При всем сознании моего крайнего ничтожества, б.м., даже в силу этого томления (ср. Мф. 5, 3), я молился десятилетиями, чтобы и мне дал Господь вдохновение на следование за Ним, «куда бы Он ни пошел» (ср. Откр. 14, 4): в пустыню ли, на испытание верности моей любви к Отцу (ср. Лк. 4, 1 и далее); на исполненную миллиона терзаний проповедь Царствия любви Отчей; на Фавор ли, где три избранных услышали голос Отца: «Сей есть Сын мой Возлюбленный» (Мф. 17, 5); но прежде и больше всего в Гефсиманию и на Голгофу. Под вдохновением я разумел присутствие силы Духа Святого внутри нас (ср. Ин. 4, 13-15; 7, 37-39). Этого рода вдохновение принадлежит иному плану бытия, по отношению к тому, что я принимал за художественное или философское таковое. И сие последнее, свойственное падшему естеству нашему, может быть понято как дар от Бога, но еще не дающий ни единения с Богом личным, ни даже интеллектуального ведения о Нем.

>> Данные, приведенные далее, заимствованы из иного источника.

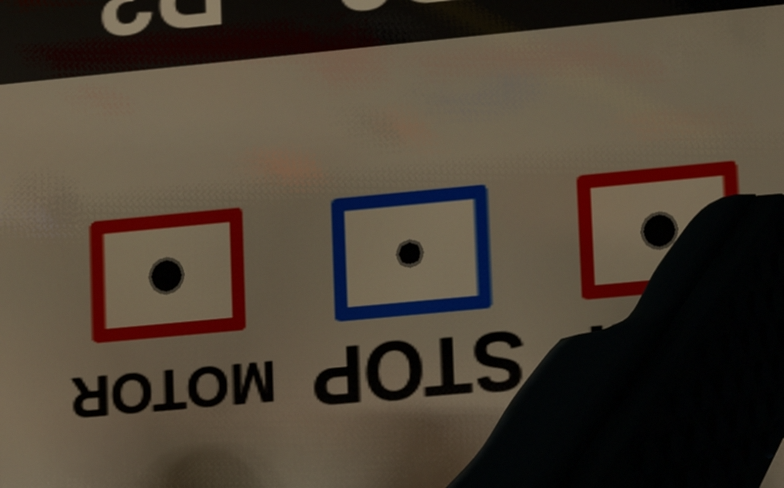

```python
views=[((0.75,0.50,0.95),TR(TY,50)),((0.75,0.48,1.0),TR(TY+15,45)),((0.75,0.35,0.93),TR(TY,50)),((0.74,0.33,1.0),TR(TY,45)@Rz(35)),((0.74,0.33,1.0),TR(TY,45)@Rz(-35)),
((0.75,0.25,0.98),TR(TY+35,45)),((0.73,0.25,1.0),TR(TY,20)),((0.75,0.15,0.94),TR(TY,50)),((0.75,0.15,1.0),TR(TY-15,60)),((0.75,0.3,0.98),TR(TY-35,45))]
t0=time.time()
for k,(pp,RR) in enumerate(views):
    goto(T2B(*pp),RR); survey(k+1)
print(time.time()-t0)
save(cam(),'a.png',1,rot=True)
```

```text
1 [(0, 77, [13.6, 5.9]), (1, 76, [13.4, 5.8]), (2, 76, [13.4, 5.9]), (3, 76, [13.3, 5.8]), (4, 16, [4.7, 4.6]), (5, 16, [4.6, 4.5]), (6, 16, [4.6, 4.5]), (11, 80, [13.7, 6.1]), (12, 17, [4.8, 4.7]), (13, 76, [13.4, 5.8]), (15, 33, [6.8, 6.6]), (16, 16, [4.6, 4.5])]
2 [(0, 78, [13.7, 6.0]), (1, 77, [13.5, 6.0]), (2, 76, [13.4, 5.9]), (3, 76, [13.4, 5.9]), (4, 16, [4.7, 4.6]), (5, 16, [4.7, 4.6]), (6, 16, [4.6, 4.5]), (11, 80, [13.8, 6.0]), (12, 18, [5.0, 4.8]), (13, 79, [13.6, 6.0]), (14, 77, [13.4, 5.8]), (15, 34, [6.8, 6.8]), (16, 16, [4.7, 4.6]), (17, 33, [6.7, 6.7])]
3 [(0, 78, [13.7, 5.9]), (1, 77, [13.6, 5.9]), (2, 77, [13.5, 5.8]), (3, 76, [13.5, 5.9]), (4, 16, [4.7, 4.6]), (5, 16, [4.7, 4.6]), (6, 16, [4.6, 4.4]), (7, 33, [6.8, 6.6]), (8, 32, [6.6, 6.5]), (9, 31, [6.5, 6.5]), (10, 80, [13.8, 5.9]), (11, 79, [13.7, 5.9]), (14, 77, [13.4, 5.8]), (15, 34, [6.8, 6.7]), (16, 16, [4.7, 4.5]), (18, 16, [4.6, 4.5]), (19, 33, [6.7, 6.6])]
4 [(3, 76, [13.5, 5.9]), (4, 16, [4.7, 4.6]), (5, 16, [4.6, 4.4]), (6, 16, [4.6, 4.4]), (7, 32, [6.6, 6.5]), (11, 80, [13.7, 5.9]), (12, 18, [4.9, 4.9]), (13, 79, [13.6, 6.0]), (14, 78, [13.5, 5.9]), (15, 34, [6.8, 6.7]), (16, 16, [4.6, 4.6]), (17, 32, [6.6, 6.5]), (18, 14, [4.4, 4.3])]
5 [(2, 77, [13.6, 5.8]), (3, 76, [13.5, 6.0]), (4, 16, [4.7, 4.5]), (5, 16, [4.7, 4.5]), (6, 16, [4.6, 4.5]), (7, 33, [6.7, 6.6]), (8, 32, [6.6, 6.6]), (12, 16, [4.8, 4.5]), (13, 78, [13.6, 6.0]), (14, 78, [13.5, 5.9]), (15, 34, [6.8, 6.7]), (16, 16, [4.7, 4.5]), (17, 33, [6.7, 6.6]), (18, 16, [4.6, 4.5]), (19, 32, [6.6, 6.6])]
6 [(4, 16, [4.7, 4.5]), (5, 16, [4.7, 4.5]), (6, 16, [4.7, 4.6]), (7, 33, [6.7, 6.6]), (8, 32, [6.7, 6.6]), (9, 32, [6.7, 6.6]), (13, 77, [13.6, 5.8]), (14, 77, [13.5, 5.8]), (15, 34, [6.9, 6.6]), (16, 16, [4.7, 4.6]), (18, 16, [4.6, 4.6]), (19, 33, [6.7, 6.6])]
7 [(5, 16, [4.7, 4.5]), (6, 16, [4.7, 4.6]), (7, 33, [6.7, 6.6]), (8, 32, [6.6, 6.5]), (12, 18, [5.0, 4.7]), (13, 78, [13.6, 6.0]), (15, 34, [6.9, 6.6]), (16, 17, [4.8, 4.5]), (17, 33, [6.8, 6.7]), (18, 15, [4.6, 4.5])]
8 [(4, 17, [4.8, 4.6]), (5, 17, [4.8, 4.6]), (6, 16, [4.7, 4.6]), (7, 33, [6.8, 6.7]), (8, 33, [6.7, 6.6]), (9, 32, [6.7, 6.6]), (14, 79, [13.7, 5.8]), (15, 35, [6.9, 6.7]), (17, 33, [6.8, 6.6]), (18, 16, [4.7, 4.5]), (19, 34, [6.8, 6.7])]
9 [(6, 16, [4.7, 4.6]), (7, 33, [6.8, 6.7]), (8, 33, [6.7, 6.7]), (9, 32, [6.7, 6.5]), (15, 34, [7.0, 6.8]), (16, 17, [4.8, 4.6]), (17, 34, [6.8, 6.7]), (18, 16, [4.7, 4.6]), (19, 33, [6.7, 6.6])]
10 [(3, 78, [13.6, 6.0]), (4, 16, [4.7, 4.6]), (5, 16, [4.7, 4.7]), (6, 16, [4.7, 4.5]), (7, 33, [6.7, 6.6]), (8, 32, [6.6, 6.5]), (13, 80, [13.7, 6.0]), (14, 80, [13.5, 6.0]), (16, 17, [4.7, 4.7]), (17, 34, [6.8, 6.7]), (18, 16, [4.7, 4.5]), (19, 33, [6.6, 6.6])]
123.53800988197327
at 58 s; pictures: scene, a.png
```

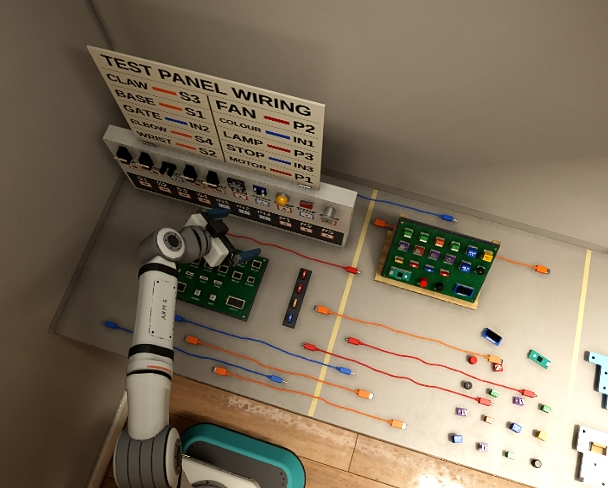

Подлинно святое вдохновение, Свыше от Отца исходящее, не навязывается силою никому: оно стяжевается, как и всякий иной дар от Бога, напряженным подвигом в молитве (ср. Лк. 11, 9-13). Не в том дело, что якобы Бог дает за труды некую «плату»; но в том, что стяженное разумно в страдании становится неотъемлемым обладанием человека на вечность. Всем нам необходимо претерпеть полное перерождение действием благодати; восстановление в нас способности воспринять обожение. Но все сие возможно не иначе, как чрез исполненный муки возврат наш к Нему. Бог действительно отдает нам Свою жизнь в полном смысле в наше личное обладание. Его предвечная слава вселяется в Им искупленных, и притом не как нечто придаточное, несвойственное нашей природе; не как присутствие в нас чего-то не-своего, «чужого», «неправедного» (ср. Лк. 16, 11-12). Нет. Истинное обожение состоит в том, что разумной твари действительно и во веки неотъемлемо сообщается безначальная жизнь Самого Бога. Иными словами: Жизнь Бога «ипостазируется» человеком подобно тому, как Бог, воплотившийся, ипостазировал — воспринял в Свою Ипостась — Им же сотворенную форму нашего бытия. В грядущем веке единство Бога с человеком станет полным во всем содержании Его Бытия, кроме, разумеется, тожества по Сущности. Сия последняя не подлежит сообщению тварям и всегда пребудет непостижимой для всех сотворенных существ: Ангелов и человеков.
Царство Отца — есть онтологическое единство всех спасенных, и как таковое, уже никем и ничем не поколебимое (ср. Евр. 12, 27–28). Вдохновение Свыше в значительной мере зависит от нас: откроем ли мы дверь сердца нашего, чтобы ненасильственно вошел внутрь нас Господь — Дух Святой, Который стоит у двери (сердца нашего) и стучит. Если кто услышит голос Его и отворит дверь, войдет к нему, и будет вечерять с Ним, и он с Богом (ср. Откр. 3, 20). Господь бережет свободу созданных «по образу» Его. И мы должны знать, что приемлемо для Него. Отсюда создается нужда для всех и каждого из нас: не позволять себе таких деяний, не допускать таких внутренних движений духа нашего, которые оскорбляют Дух Божий. Чрез искреннее пребывание в сфере заповедей Христа излечивается наша греховная смерть, и вся жизнь становится пронизанною Нетварным Светом Божественной Вечности.
Когда душа бытийно прикасается сей Вечности, тогда отпадают от нас низменные страсти, — и мы отстраняемся от братоубийственной войны за обладание земными ценностями, — и на нас снисходит «мир Христов», — и мы получаем силу «любить врагов». «Мир Мой даю вам» (Ин. 14, 27). Мир Христов драгоценнее всех богатств, всех услад и радостей земли. Он состоит в несомненном знании Живого Бога — Отца нашего. Довольно нам немного пищи, быть под кровлей дома, иметь тело прикрытое от холода и стыда (ср. 1 Тим. 6, 8). Лишь бы ум — наш дух — был свободен погружаться в созерцание Божественного Бытия, открытого нам Христом. Тоска по горнему миру, любовное устремление к нему — является веселием нашим, делает даже болезненную старость царственно великолепною, полною ожидания милосердных «объятий Отчих» (Лк. 15, 20).